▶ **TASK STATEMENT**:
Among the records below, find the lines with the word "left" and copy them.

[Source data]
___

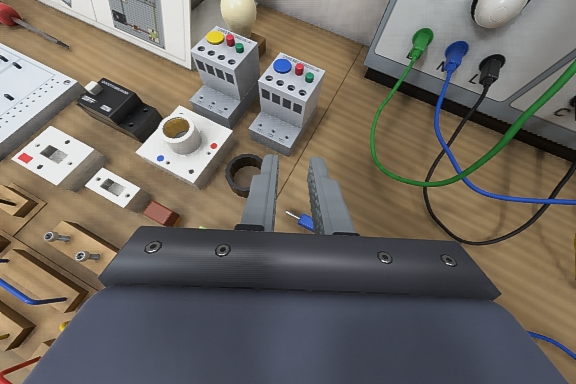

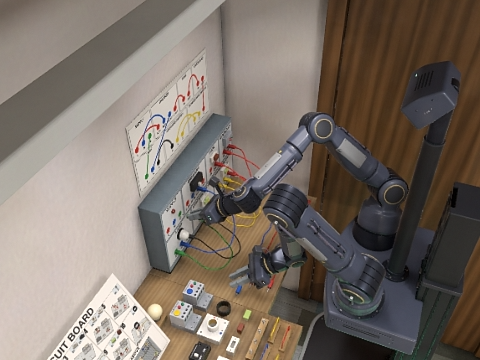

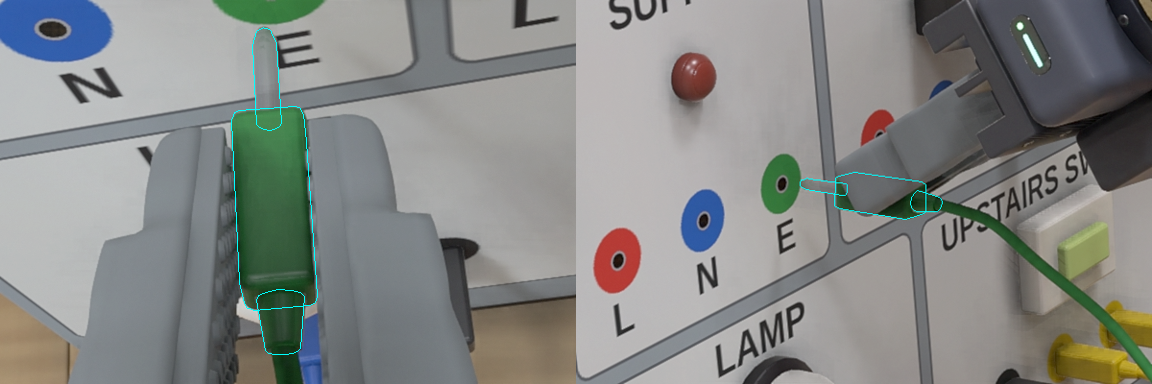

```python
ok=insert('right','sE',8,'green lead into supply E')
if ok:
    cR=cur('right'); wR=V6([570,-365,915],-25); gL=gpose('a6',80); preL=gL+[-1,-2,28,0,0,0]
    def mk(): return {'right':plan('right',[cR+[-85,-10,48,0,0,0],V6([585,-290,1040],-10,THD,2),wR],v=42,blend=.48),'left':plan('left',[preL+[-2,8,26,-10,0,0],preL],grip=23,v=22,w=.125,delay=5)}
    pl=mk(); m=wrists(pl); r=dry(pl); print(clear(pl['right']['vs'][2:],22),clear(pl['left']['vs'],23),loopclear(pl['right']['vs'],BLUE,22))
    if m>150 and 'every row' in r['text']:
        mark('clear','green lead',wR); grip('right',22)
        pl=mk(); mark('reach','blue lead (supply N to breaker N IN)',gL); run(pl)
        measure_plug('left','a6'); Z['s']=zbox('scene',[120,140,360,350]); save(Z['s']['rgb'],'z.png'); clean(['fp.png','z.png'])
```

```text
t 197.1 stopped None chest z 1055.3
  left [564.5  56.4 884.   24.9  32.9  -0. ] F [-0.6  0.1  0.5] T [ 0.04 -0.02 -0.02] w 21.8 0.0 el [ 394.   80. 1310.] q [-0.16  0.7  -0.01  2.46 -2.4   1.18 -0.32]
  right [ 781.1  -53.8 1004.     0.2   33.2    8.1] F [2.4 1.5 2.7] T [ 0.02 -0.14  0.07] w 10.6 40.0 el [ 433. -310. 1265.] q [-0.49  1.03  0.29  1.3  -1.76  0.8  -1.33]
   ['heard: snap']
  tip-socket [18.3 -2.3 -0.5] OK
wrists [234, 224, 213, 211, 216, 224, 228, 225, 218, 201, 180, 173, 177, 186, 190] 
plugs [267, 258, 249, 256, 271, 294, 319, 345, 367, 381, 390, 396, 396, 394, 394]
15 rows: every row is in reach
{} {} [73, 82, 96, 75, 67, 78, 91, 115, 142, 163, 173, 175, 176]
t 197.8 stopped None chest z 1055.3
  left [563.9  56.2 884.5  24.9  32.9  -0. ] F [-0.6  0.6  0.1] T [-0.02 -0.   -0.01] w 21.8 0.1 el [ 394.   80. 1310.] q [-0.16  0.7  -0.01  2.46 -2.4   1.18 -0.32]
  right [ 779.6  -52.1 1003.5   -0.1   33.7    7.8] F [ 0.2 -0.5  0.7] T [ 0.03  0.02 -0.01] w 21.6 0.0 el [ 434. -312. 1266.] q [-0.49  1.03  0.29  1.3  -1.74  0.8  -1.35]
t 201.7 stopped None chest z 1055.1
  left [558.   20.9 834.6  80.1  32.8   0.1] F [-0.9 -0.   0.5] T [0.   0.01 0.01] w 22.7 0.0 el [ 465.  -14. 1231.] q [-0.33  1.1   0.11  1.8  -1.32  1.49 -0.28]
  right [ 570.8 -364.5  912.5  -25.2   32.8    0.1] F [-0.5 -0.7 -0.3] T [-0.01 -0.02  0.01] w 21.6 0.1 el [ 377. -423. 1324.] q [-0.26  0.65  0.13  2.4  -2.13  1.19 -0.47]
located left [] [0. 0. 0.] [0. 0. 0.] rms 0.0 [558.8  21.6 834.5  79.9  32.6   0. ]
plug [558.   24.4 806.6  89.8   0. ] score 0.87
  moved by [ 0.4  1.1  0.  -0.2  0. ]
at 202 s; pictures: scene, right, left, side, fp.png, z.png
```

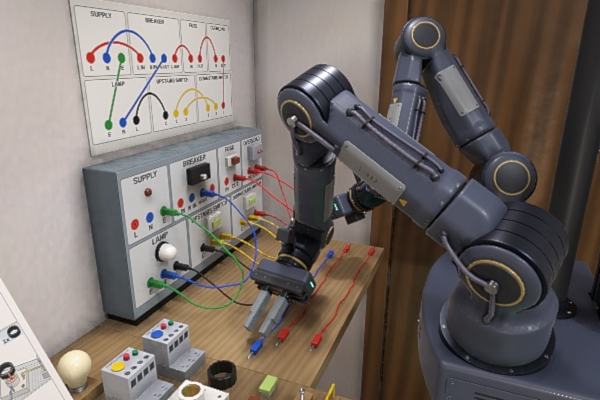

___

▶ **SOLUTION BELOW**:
    def mk(): return {'right':plan('right',[cR+[-85,-10,48,0,0,0],V6([585,-290,1040],-10,THD,2),wR],v=42,blend=.48),'left':plan('left',[preL+[-2,8,26,-10,0,0],preL],grip=23,v=22,w=.125,delay=5)}
    pl=mk(); m=wrists(pl); r=dry(pl); print(clear(pl['right']['vs'][2:],22),clear(pl['left']['vs'],23),loopclear(pl['right']['vs'],BLUE,22))
        measure_plug('left','a6'); Z['s']=zbox('scene',[120,140,360,350]); save(Z['s']['rgb'],'z.png'); clean(['fp.png','z.png'])
  left [564.5  56.4 884.   24.9  32.9  -0. ] F [-0.6  0.1  0.5] T [ 0.04 -0.02 -0.02] w 21.8 0.0 el [ 394.   80. 1310.] q [-0.16  0.7  -0.01  2.46 -2.4   1.18 -0.32]
  left [563.9  56.2 884.5  24.9  32.9  -0. ] F [-0.6  0.6  0.1] T [-0.02 -0.   -0.01] w 21.8 0.1 el [ 394.   80. 1310.] q [-0.16  0.7  -0.01  2.46 -2.4   1.18 -0.32]
  left [558.   20.9 834.6  80.1  32.8   0.1] F [-0.9 -0.   0.5] T [0.   0.01 0.01] w 22.7 0.0 el [ 465.  -14. 1231.] q [-0.33  1.1   0.11  1.8  -1.32  1.49 -0.28]
located left [] [0. 0. 0.] [0. 0. 0.] rms 0.0 [558.8  21.6 834.5  79.9  32.6   0. ]
at 202 s; pictures: scene, right, left, side, fp.png, z.png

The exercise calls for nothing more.